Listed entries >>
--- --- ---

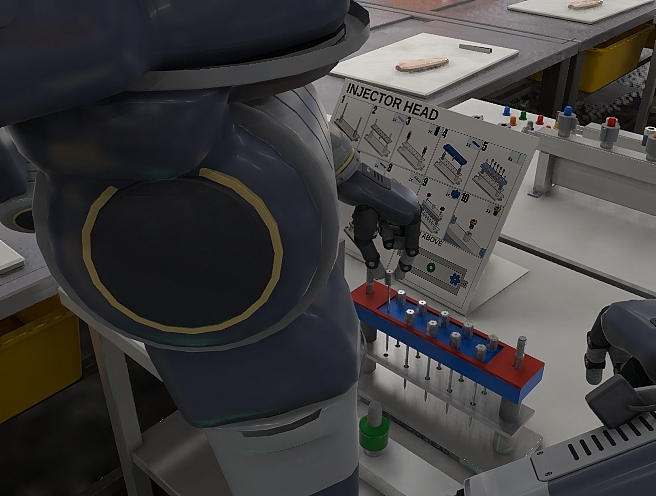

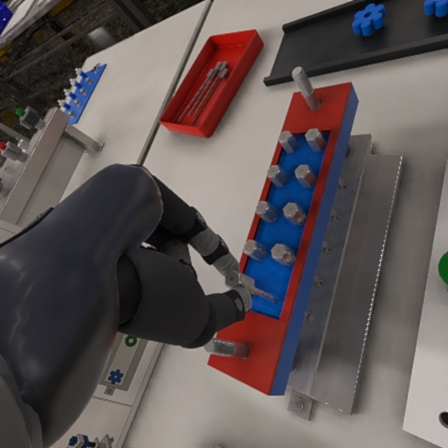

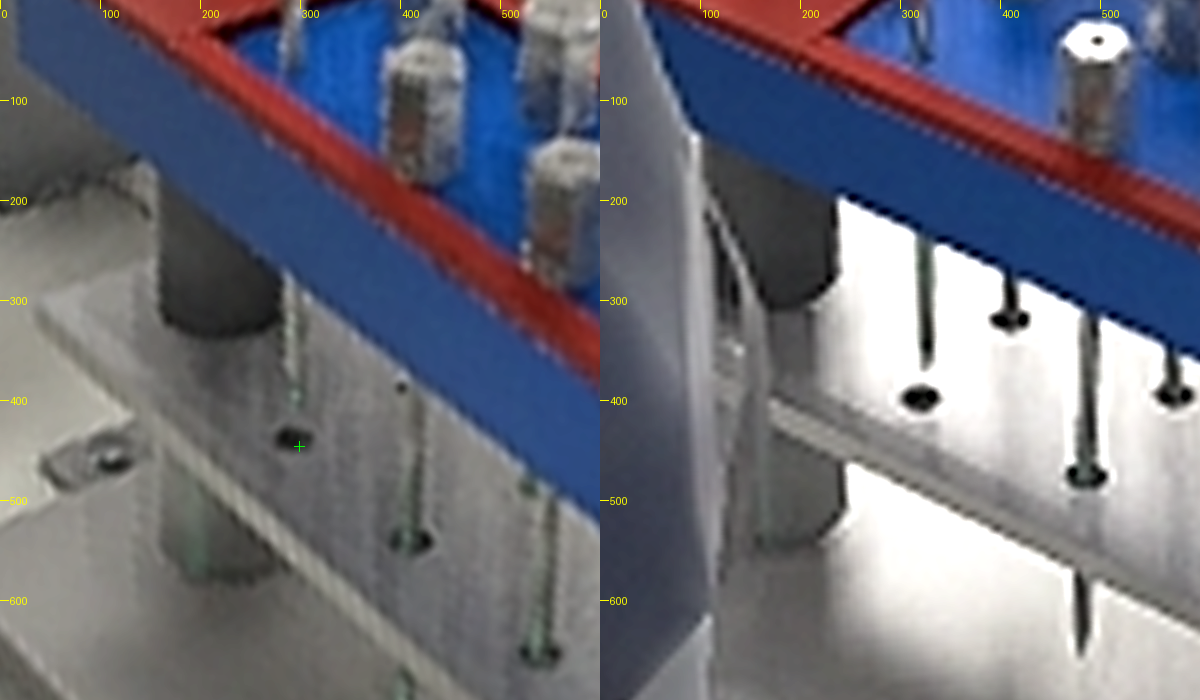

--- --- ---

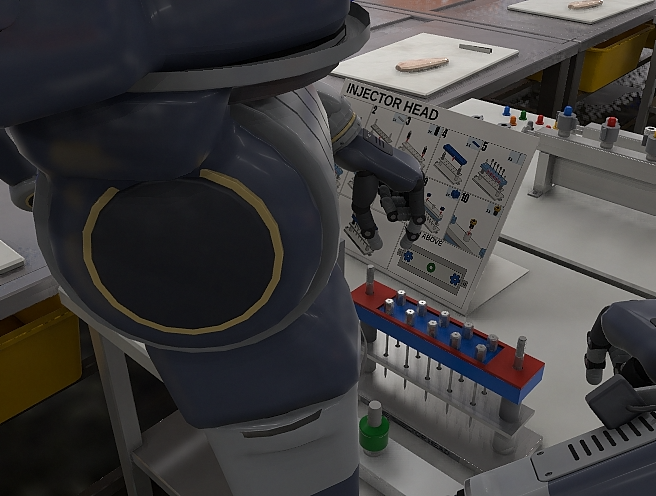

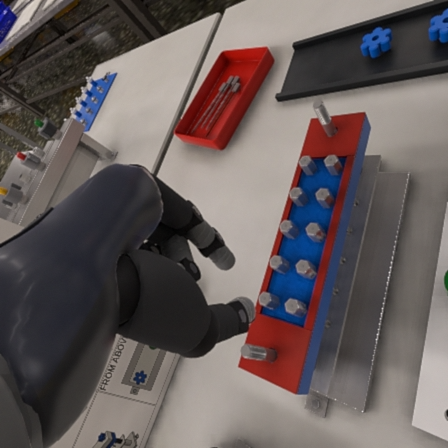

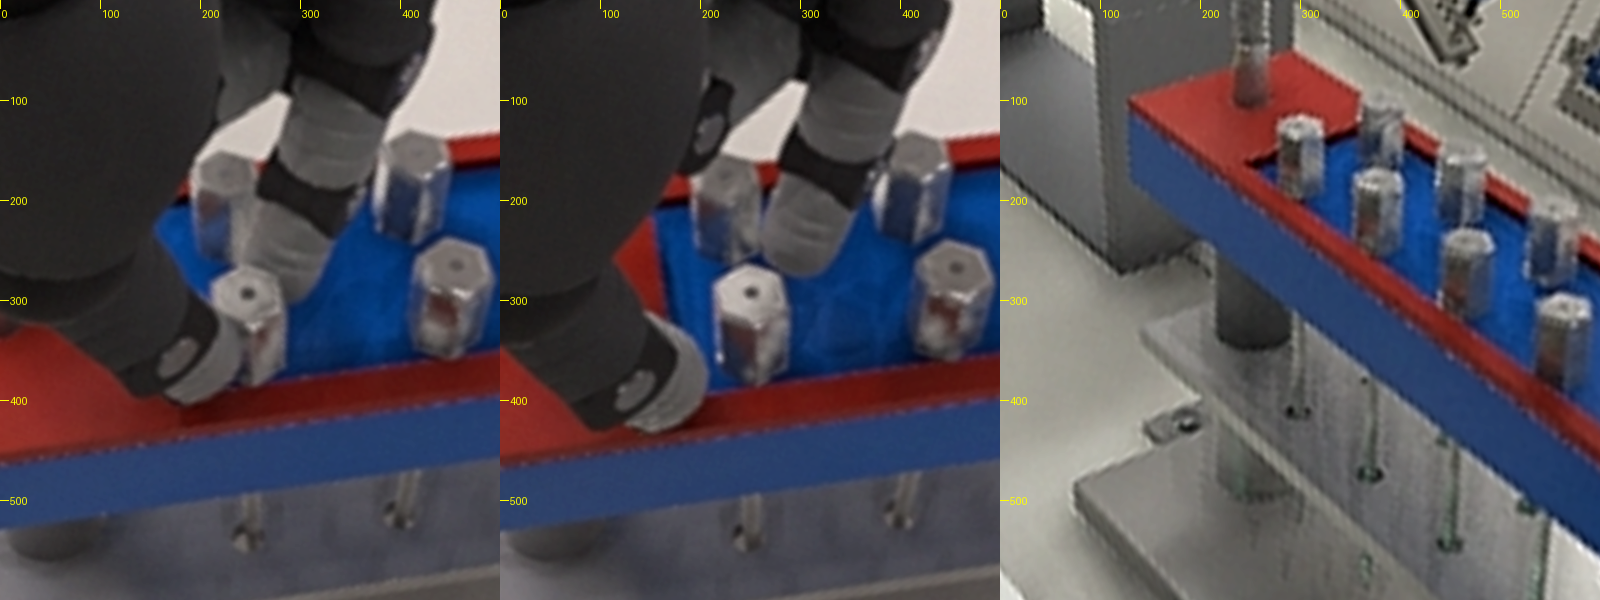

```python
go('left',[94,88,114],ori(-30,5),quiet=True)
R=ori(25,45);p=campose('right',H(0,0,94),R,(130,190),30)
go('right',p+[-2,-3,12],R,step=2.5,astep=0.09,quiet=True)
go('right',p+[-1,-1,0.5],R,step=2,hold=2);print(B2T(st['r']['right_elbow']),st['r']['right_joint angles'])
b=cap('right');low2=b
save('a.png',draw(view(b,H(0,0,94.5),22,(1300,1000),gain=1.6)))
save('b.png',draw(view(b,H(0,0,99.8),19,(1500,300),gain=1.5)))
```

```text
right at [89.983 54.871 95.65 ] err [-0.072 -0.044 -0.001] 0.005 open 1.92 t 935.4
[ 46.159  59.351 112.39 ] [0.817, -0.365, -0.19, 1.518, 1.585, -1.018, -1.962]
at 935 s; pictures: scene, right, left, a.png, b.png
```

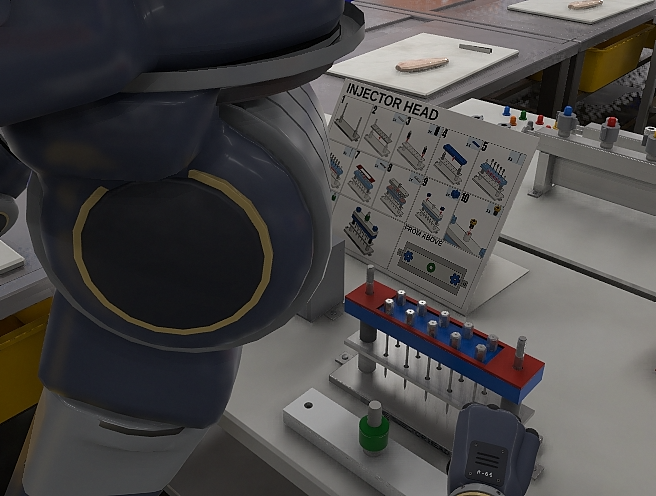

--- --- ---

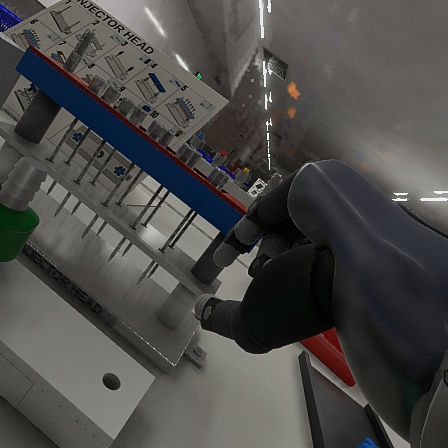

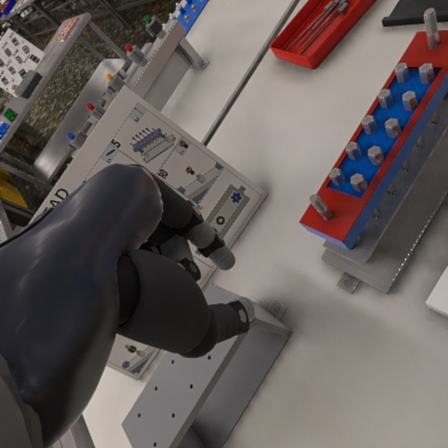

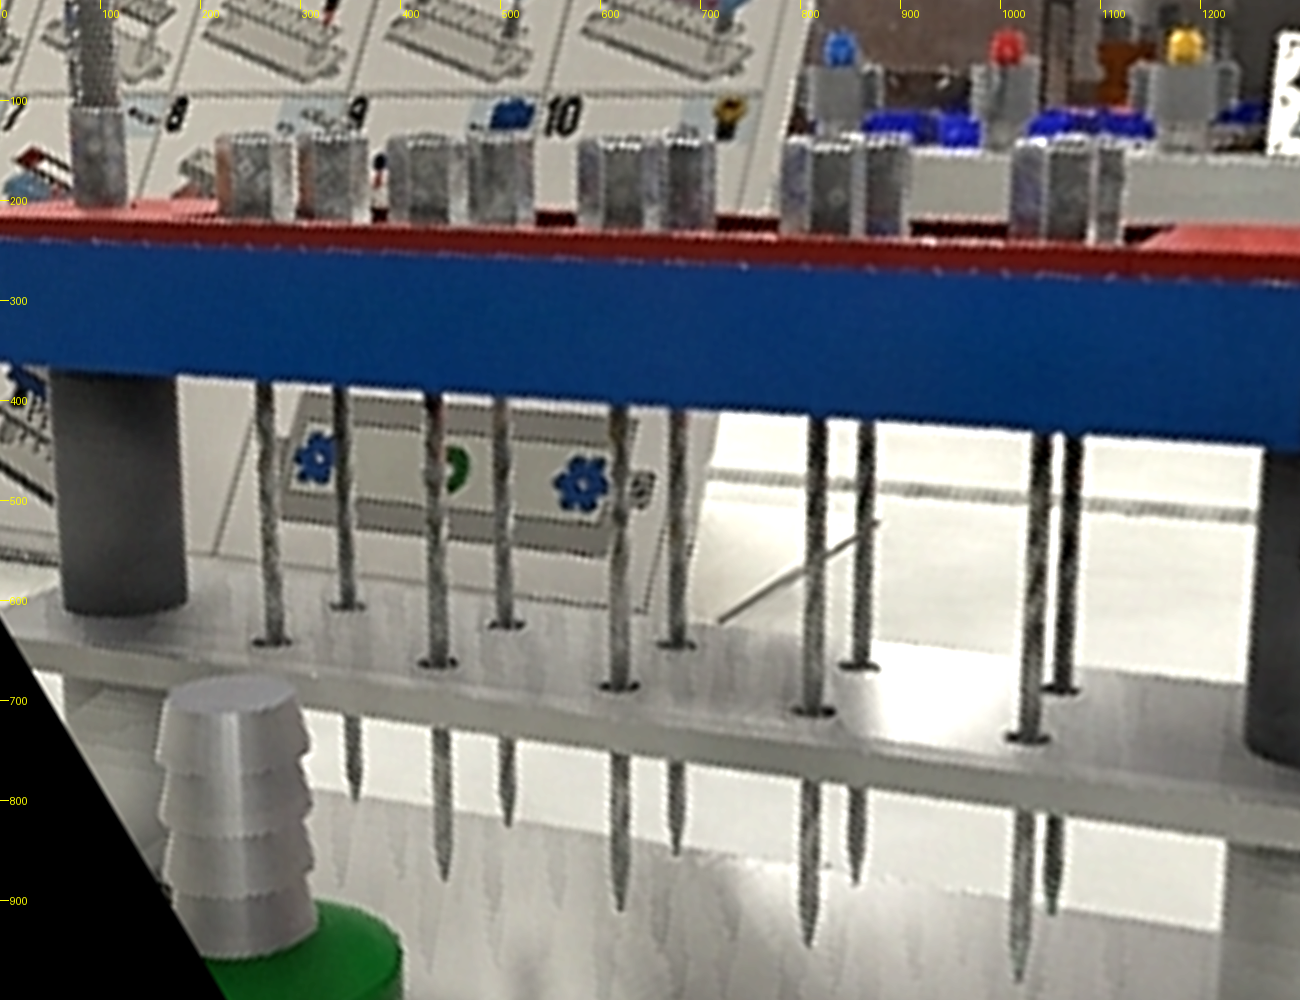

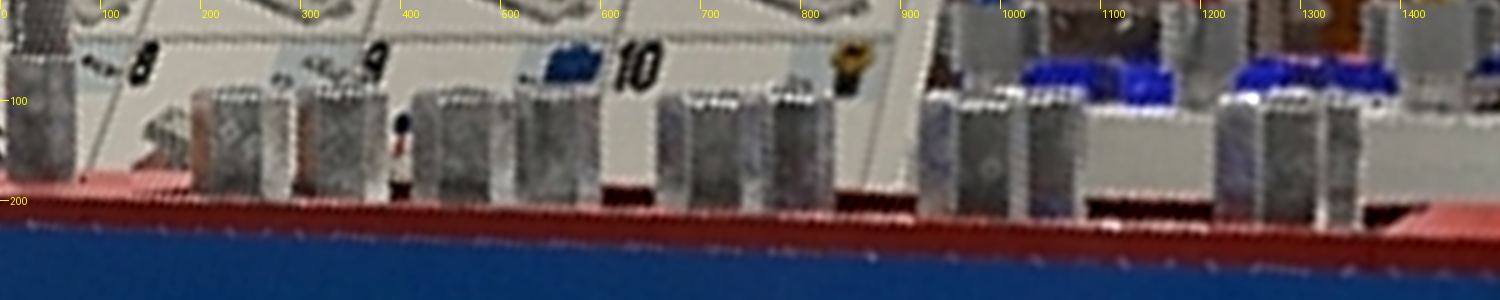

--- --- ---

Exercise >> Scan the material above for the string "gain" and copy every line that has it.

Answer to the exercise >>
save('a.png',draw(view(b,H(0,0,94.5),22,(1300,1000),gain=1.6)))
save('b.png',draw(view(b,H(0,0,99.8),19,(1500,300),gain=1.5)))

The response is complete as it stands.